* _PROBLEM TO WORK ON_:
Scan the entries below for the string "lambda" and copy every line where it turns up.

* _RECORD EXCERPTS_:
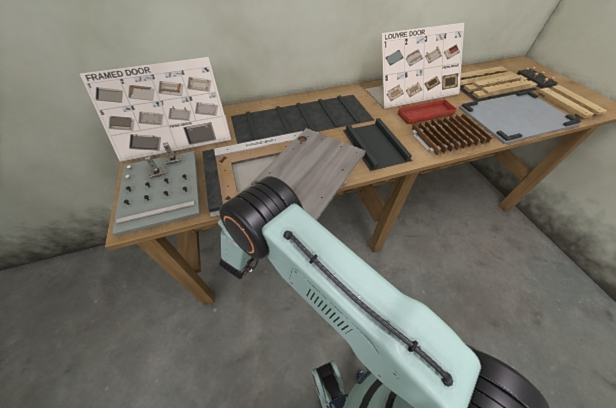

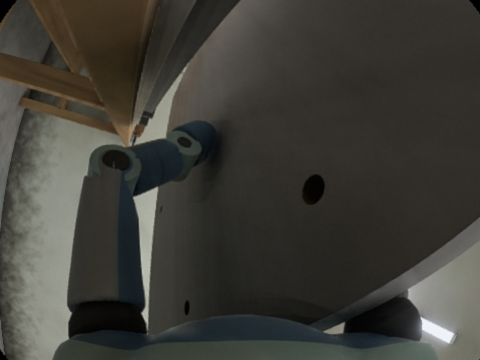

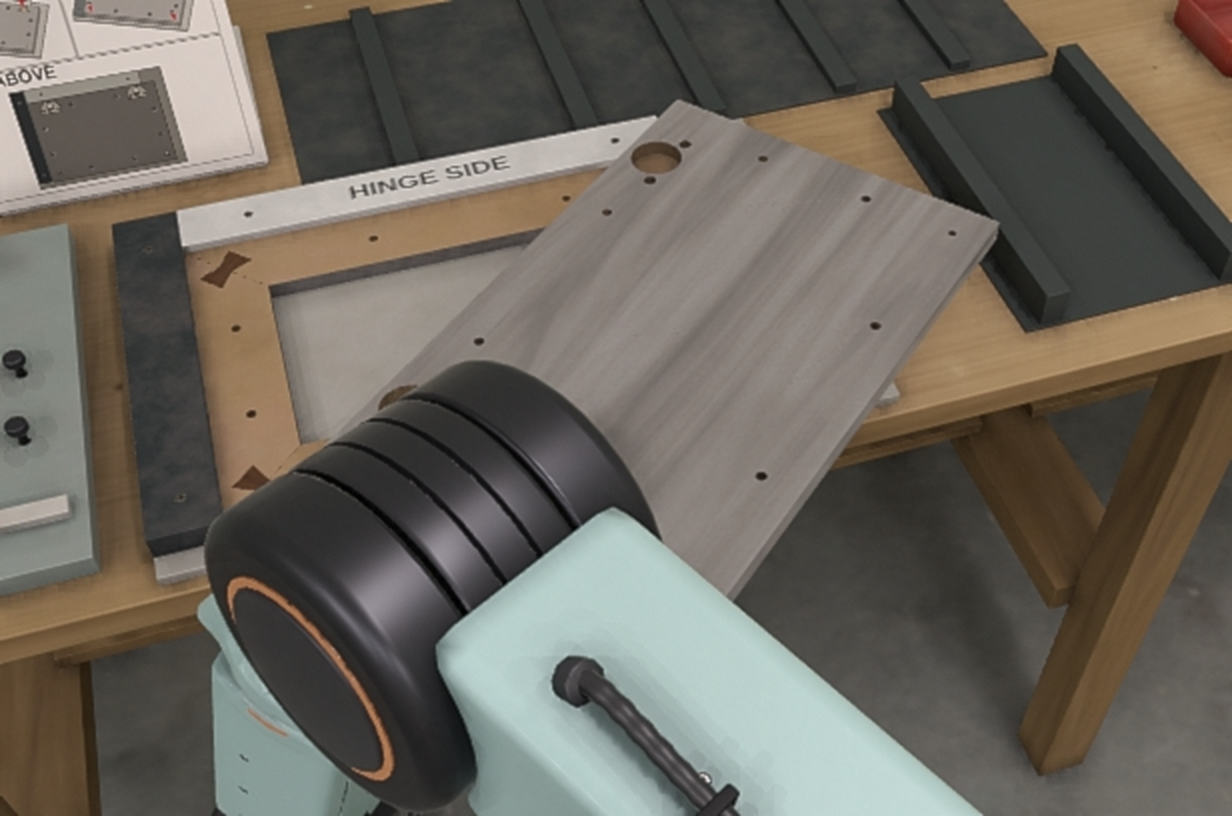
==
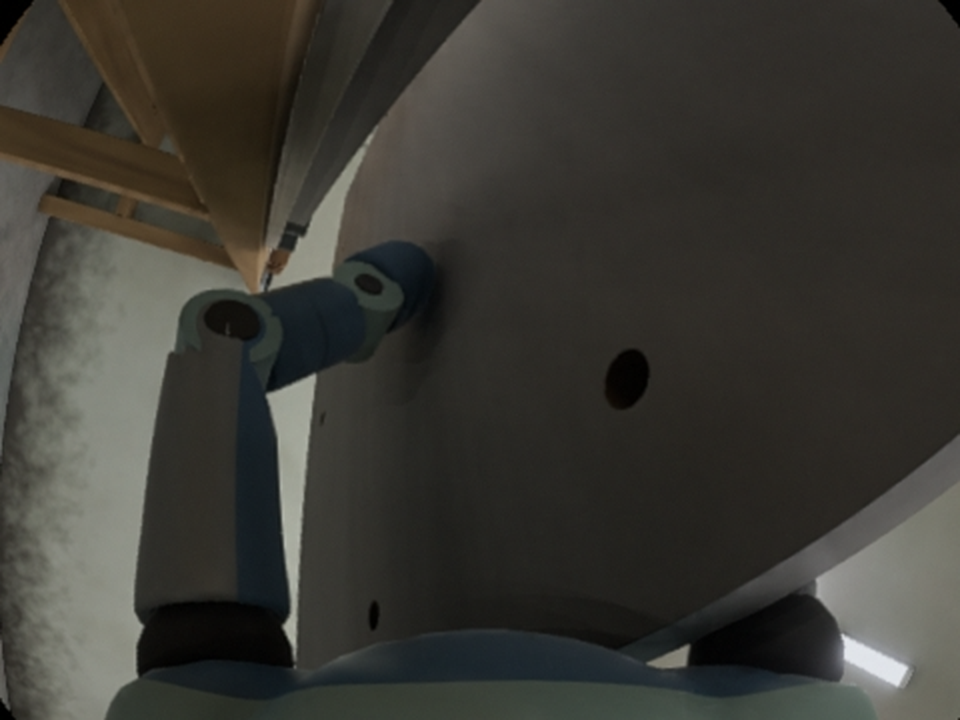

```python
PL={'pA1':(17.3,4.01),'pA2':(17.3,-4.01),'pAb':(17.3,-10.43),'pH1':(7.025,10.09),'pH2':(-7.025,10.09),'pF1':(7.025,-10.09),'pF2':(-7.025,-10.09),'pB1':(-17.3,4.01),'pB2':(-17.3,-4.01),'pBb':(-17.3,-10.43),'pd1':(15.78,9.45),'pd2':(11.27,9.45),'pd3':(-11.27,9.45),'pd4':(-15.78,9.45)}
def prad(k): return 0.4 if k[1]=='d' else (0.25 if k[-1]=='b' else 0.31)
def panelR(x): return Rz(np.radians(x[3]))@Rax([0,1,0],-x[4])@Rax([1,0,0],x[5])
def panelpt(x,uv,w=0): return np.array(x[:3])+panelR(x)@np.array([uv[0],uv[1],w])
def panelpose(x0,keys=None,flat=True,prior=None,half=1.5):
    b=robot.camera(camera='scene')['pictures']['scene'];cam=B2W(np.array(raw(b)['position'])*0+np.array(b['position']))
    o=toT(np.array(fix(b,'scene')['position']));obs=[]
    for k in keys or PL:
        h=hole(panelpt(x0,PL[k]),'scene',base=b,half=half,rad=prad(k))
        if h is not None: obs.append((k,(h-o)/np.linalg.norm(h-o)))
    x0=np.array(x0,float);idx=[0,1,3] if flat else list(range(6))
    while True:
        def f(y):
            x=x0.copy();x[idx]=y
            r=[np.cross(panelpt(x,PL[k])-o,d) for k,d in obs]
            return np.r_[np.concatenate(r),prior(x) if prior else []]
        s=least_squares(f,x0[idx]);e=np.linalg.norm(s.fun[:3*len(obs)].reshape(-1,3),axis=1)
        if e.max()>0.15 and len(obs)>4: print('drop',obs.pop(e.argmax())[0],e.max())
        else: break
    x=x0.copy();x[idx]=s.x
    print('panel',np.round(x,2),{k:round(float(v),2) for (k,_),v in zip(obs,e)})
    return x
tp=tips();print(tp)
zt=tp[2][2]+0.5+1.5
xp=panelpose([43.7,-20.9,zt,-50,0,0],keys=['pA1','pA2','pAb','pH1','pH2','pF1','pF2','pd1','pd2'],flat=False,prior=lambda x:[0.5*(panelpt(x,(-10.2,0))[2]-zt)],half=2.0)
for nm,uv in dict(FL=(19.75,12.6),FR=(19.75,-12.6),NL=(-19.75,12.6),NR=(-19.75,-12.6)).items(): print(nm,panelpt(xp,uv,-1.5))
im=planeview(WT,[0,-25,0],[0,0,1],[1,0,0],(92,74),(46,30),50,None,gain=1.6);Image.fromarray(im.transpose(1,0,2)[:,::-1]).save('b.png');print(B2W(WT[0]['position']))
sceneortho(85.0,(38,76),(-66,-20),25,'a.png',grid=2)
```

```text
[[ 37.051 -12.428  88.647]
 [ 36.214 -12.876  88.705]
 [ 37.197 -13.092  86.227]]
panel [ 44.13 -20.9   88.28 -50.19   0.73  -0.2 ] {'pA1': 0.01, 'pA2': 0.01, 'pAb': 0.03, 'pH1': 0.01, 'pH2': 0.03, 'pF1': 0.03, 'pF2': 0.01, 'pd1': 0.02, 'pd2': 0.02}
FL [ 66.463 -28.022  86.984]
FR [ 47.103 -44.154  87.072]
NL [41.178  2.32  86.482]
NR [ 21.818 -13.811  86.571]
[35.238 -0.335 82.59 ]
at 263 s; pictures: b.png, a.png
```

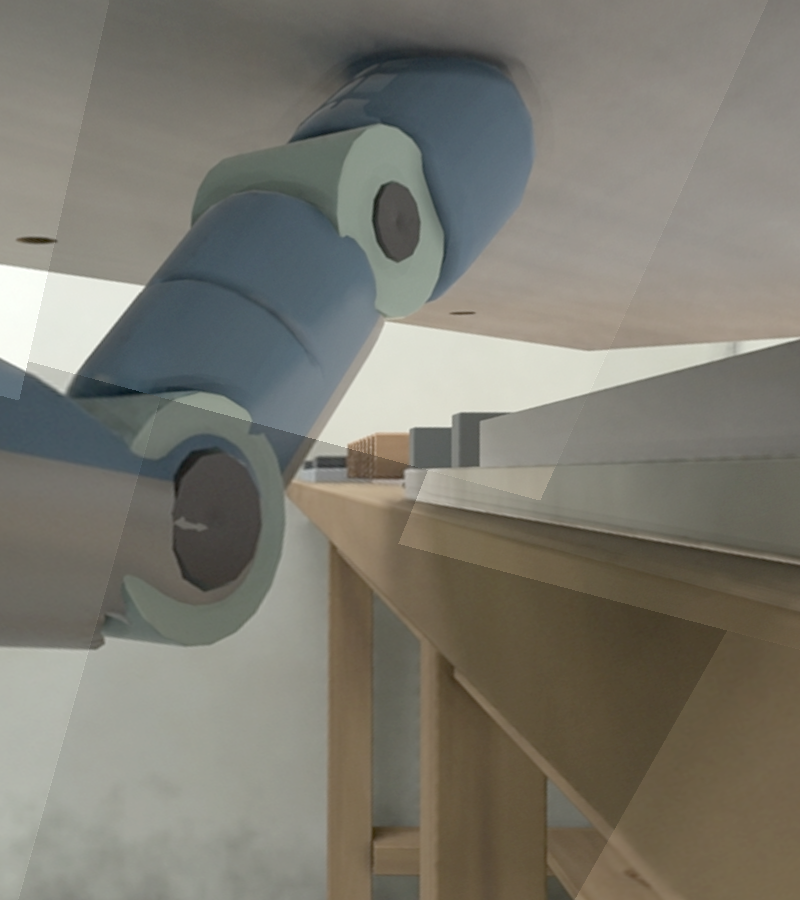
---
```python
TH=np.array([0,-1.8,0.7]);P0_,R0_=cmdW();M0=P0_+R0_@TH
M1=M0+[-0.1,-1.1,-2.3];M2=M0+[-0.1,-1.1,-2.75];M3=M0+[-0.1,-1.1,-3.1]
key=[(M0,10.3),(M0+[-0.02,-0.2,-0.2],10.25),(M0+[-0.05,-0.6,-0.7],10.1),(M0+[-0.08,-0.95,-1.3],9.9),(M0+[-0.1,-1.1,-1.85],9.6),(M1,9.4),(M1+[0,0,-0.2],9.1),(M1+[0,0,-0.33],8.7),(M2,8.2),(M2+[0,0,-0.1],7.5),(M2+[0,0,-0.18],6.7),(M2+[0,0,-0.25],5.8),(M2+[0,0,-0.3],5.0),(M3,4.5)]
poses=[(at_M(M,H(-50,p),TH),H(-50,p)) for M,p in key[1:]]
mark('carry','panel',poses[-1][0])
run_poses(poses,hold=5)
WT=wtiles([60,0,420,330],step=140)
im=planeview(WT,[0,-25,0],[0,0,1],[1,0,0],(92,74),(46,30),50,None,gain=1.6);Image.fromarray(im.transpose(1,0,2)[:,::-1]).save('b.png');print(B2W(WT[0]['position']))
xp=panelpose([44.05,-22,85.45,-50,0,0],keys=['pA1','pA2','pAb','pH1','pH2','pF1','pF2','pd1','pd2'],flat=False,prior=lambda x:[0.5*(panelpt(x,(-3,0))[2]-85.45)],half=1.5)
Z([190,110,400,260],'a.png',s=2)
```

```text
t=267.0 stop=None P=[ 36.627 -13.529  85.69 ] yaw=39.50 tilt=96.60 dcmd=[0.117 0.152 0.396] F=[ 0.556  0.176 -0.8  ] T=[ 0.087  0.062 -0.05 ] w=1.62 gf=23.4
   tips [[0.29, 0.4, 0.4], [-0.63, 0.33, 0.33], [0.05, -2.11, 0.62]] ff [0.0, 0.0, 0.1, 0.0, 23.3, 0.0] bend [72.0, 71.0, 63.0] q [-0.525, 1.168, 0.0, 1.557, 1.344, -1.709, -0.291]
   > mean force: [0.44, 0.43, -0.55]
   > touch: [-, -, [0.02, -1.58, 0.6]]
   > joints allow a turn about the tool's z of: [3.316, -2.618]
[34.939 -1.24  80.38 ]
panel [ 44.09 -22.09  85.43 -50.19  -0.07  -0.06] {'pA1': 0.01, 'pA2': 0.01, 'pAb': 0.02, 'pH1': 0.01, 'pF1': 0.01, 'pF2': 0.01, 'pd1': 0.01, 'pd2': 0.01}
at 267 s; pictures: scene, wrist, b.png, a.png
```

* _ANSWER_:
xp=panelpose([43.7,-20.9,zt,-50,0,0],keys=['pA1','pA2','pAb','pH1','pH2','pF1','pF2','pd1','pd2'],flat=False,prior=lambda x:[0.5*(panelpt(x,(-10.2,0))[2]-zt)],half=2.0)
xp=panelpose([44.05,-22,85.45,-50,0,0],keys=['pA1','pA2','pAb','pH1','pH2','pF1','pF2','pd1','pd2'],flat=False,prior=lambda x:[0.5*(panelpt(x,(-3,0))[2]-85.45)],half=1.5)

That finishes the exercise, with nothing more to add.